X-Message-Number: 16520
Date: Tue, 12 Jun 2001 12:08:26 -0400 (EDT)
From: Charles Platt <>
Subject: Swayze and Uninsurability

The case of Mr. Swayze is very difficult, I think, because there is such a
degree of hardship and it rouses so much empathy. If someone with AIDS
came to us and said, "I am desperate to be cryopreserved, but I am
uninsurable," a cryonics organization might respond, "We're really sorry,
but you should have made your cryonics arrangements before you engaged in
risky sexual activity. We cannot start giving our services away, because
it weakens the organization, which exists to protect people who were
provident and did make advance arrangements."

But quadriplegia is such a frightening condition, which we can easily
imagine happening to us (in a car crash, for instance); whereas AIDS,
despite efforts of activists to enlighten everyone, is still perceived as
something that happens to "other people." This is no longer correct, but
still, that seems to be the public perception.

Consequently it seems to me there is a powerful emotional component at
work here. You would not find this in a conventional business (such as
insurance). The business would simply say "No way!" and leave it at that.

This leads me again to the fact that cryonics is not run like a business.
We really need to be clear about what we're doing. If we are guided partly
by compassion, organizational guidelines should be revised to reflect
this, so that there is an existing set of principles to apply to "charity
cases," and all members of an organization are fully informed. If our sole
concern is fiscal integrity, we need to learn how to say no without
feeling guilty.

When I was given the task of picking a winner for the "Omni Immortality
Contest" (which was offering free membership and free cryopreservation), I
received three essays from people who were dying and were uninsurable, and
one especially moving essay from a man whose wife was dying, and he wanted
to donate his "free cryopreservation" to her. This put me in a position
which troubled me for months afterward. My job was to pick the "best"
essay. But if I ignored people's suffering, what did that make me? I tried
to reassure myself by reminding myself that cryonics offers only a chance
at future life, not a guarantee.

In the end I picked an essay written by a person who had been in a severe
car accident, leaving him scarred and in constant pain. He was hoping that
in the future, his pain could be eradicated with a new body. Thus, I tried
to salvage my conscience by choosing someone who was in genuine need.

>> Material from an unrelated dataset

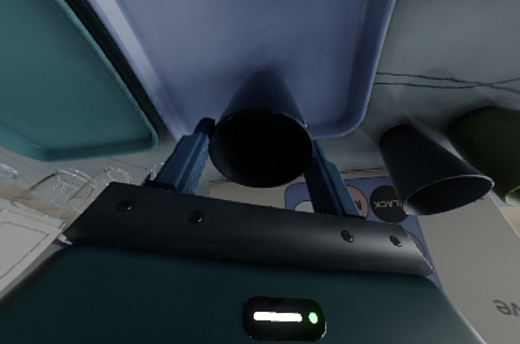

And what happened? He procrastinated for more than a year, about signing
up, even though everything was free. And after he became an Alcor
member--he disappeared! No forwarding address. Evidently in his case, we
couldn't even give cryonics away.

These are just some of the complexities and paradoxes to which we open
ourselves, when we start making decisions on the basis of emotional
factors as well as business factors.